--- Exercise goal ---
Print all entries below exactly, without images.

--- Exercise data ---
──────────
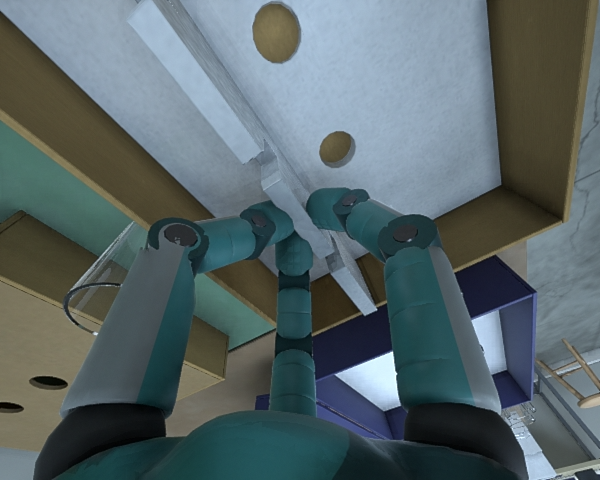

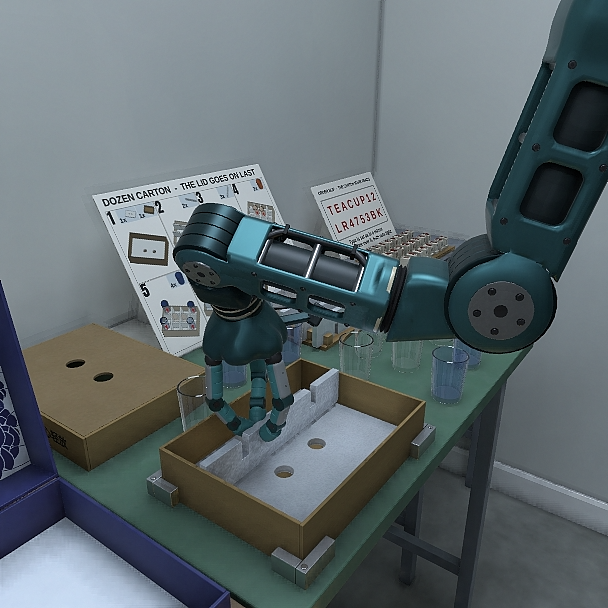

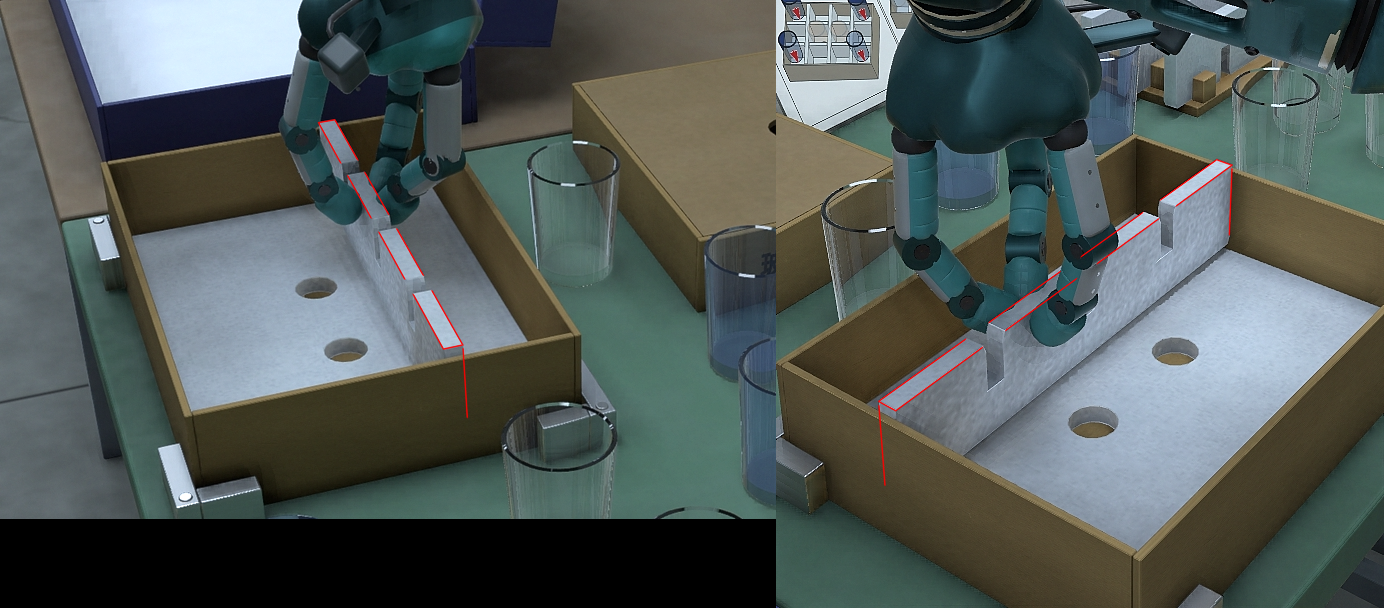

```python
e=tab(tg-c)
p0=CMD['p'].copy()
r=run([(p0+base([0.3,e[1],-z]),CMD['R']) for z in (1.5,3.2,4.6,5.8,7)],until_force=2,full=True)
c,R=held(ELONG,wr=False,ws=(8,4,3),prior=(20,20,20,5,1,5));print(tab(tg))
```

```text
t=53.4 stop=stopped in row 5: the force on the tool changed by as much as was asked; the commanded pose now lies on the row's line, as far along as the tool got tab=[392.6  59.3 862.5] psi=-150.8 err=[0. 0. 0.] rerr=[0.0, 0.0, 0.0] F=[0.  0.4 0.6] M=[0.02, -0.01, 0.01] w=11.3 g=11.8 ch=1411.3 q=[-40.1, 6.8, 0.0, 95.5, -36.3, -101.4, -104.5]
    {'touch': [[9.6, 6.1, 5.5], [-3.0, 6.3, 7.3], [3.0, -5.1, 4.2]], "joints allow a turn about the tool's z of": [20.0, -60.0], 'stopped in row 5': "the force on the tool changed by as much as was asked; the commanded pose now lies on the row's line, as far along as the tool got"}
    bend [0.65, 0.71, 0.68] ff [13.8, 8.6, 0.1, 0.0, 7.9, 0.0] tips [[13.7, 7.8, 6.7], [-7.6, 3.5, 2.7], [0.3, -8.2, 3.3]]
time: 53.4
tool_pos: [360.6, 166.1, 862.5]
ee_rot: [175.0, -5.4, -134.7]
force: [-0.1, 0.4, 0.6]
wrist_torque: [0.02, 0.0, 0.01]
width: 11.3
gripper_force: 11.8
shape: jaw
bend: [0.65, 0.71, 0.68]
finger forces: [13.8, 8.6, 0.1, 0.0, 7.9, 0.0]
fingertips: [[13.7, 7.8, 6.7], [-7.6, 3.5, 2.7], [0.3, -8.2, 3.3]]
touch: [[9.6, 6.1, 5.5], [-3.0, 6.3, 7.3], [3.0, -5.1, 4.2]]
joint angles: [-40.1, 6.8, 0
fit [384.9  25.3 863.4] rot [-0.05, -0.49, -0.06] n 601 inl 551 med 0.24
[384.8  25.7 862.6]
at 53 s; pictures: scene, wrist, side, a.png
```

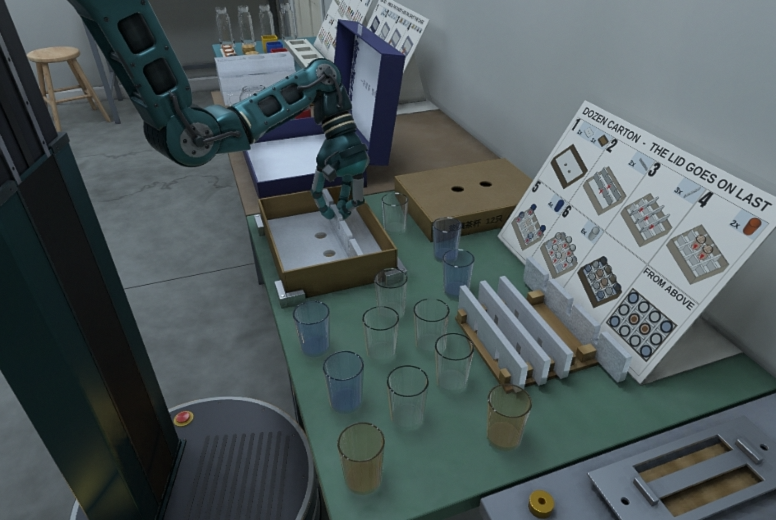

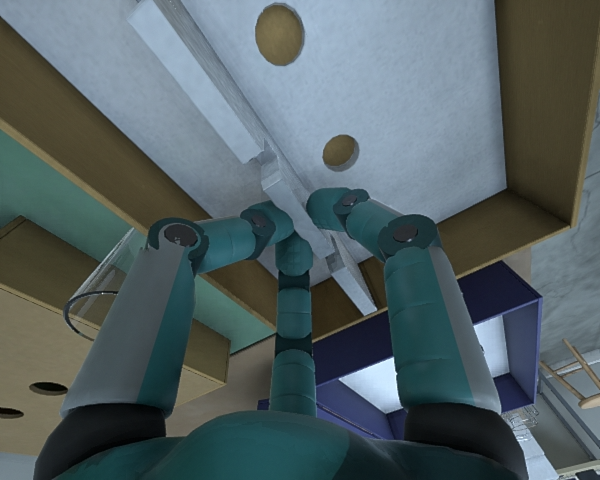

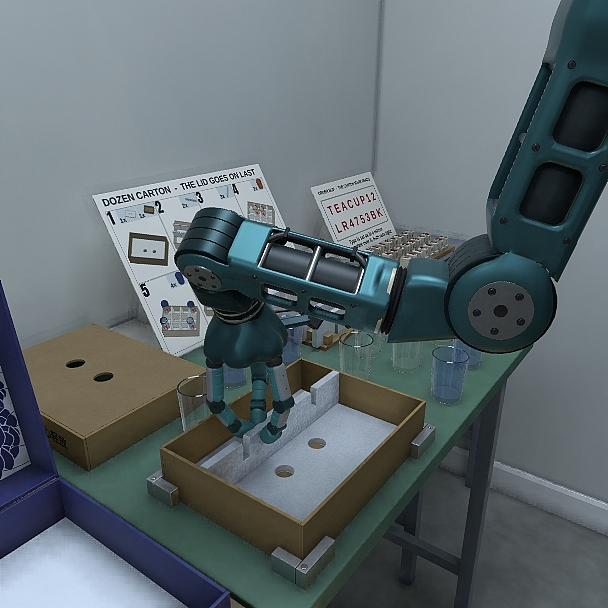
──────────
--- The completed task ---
```python
e=tab(tg-c)
p0=CMD['p'].copy()
r=run([(p0+base([0.3,e[1],-z]),CMD['R']) for z in (1.5,3.2,4.6,5.8,7)],until_force=2,full=True)
c,R=held(ELONG,wr=False,ws=(8,4,3),prior=(20,20,20,5,1,5));print(tab(tg))
```

```text
t=53.4 stop=stopped in row 5: the force on the tool changed by as much as was asked; the commanded pose now lies on the row's line, as far along as the tool got tab=[392.6  59.3 862.5] psi=-150.8 err=[0. 0. 0.] rerr=[0.0, 0.0, 0.0] F=[0.  0.4 0.6] M=[0.02, -0.01, 0.01] w=11.3 g=11.8 ch=1411.3 q=[-40.1, 6.8, 0.0, 95.5, -36.3, -101.4, -104.5]
    {'touch': [[9.6, 6.1, 5.5], [-3.0, 6.3, 7.3], [3.0, -5.1, 4.2]], "joints allow a turn about the tool's z of": [20.0, -60.0], 'stopped in row 5': "the force on the tool changed by as much as was asked; the commanded pose now lies on the row's line, as far along as the tool got"}
    bend [0.65, 0.71, 0.68] ff [13.8, 8.6, 0.1, 0.0, 7.9, 0.0] tips [[13.7, 7.8, 6.7], [-7.6, 3.5, 2.7], [0.3, -8.2, 3.3]]
time: 53.4
tool_pos: [360.6, 166.1, 862.5]
ee_rot: [175.0, -5.4, -134.7]
force: [-0.1, 0.4, 0.6]
wrist_torque: [0.02, 0.0, 0.01]
width: 11.3
gripper_force: 11.8
shape: jaw
bend: [0.65, 0.71, 0.68]
finger forces: [13.8, 8.6, 0.1, 0.0, 7.9, 0.0]
fingertips: [[13.7, 7.8, 6.7], [-7.6, 3.5, 2.7], [0.3, -8.2, 3.3]]
touch: [[9.6, 6.1, 5.5], [-3.0, 6.3, 7.3], [3.0, -5.1, 4.2]]
joint angles: [-40.1, 6.8, 0
fit [384.9  25.3 863.4] rot [-0.05, -0.49, -0.06] n 601 inl 551 med 0.24
[384.8  25.7 862.6]
at 53 s; pictures: scene, wrist, side, a.png
```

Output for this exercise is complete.